I finally finished my medical clearance stuff yesterday after rising early and going to Foggy Bottom for the walk-in chest x-ray. The nurse practitioner gave me a sheet listing radiology labs two Fridays ago when I endured the second day of my "two day" ordeal. I picked from this list based on Metro access. From initial paperwork to lunchtime, the whole process of getting x-rayed took twenty minutes. I'd scheduled five hours, owing to precedent. I killed time wandering the District before taking the Metro at Chinatown, heading to Silver Spring again. Last night's movie: Akira Kurosawa's High and Low (Tengoku to jigoku; literally, Heaven and Hell, 1963),* a pulp procedural elevated to naturalist art through allegory and incidental photography: here reality falls into lockstep with poetry. Only a master could make a movie look this easy. In the first of several ever-less-delineated acts, Kingo Gondo (ToshirĂ´ Mifune) sits in his hilltop mansion plotting the takeover of the shoe company he runs. The phone rings. Your son has been kidnapped, says a voice--he'll have to pay a king's ransom to save the boy. He's already borrowed enough money, but if he can't purchase a controlling share in earmarked stocks he'll be ruined: house taken, credit destroyed. No problem--until Kingo discovers the ruthless kidnapper has mistakenly stolen the Chauffeur's son instead.

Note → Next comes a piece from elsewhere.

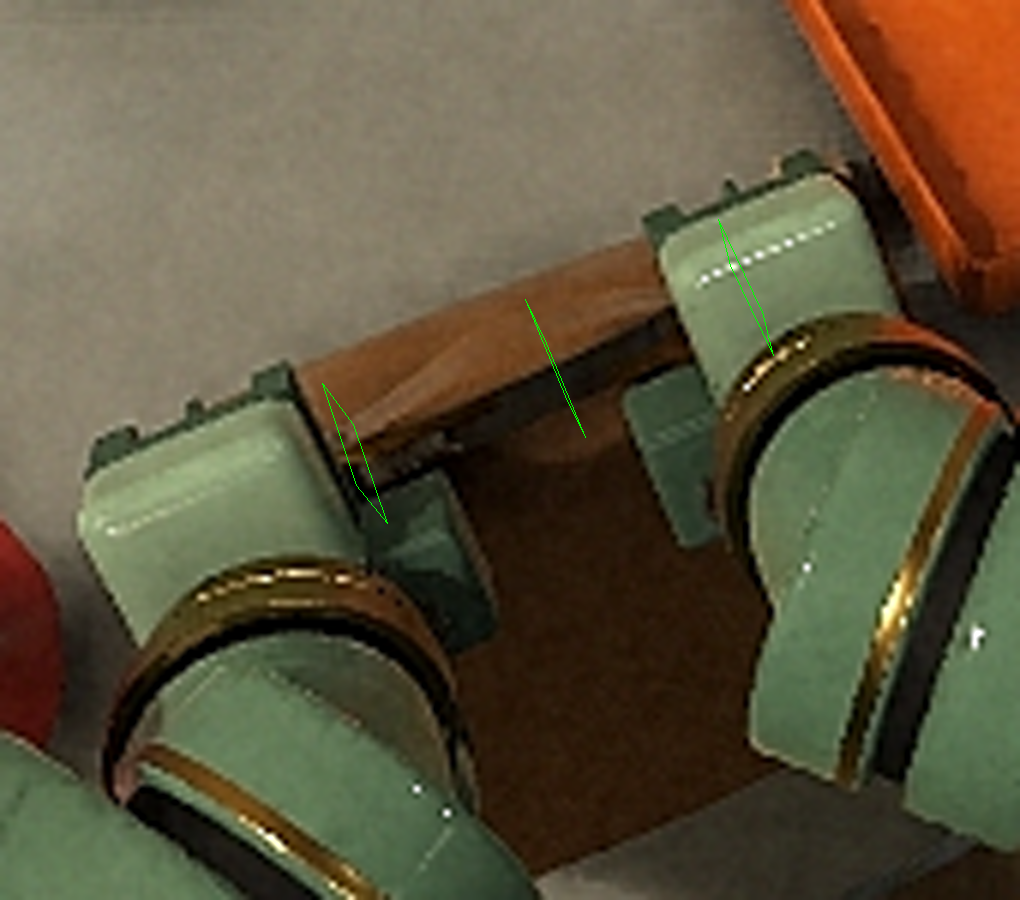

Will he offer the ransom he knows will bankrupt him? This is only the moral issue of the film's first third, it then neatly segues into a police attempt to foil the kidnapping and the resulting manhunt. They search high and low, in this case, literally: while Kingo's newly mortgaged life over Yokohama quickly dissolves, the narrative action descends by turns onto the summer warp of the shanty class, who suffer spitefully in his house's shadow. [Cavin]

Then, a 0 sided conversation ensued...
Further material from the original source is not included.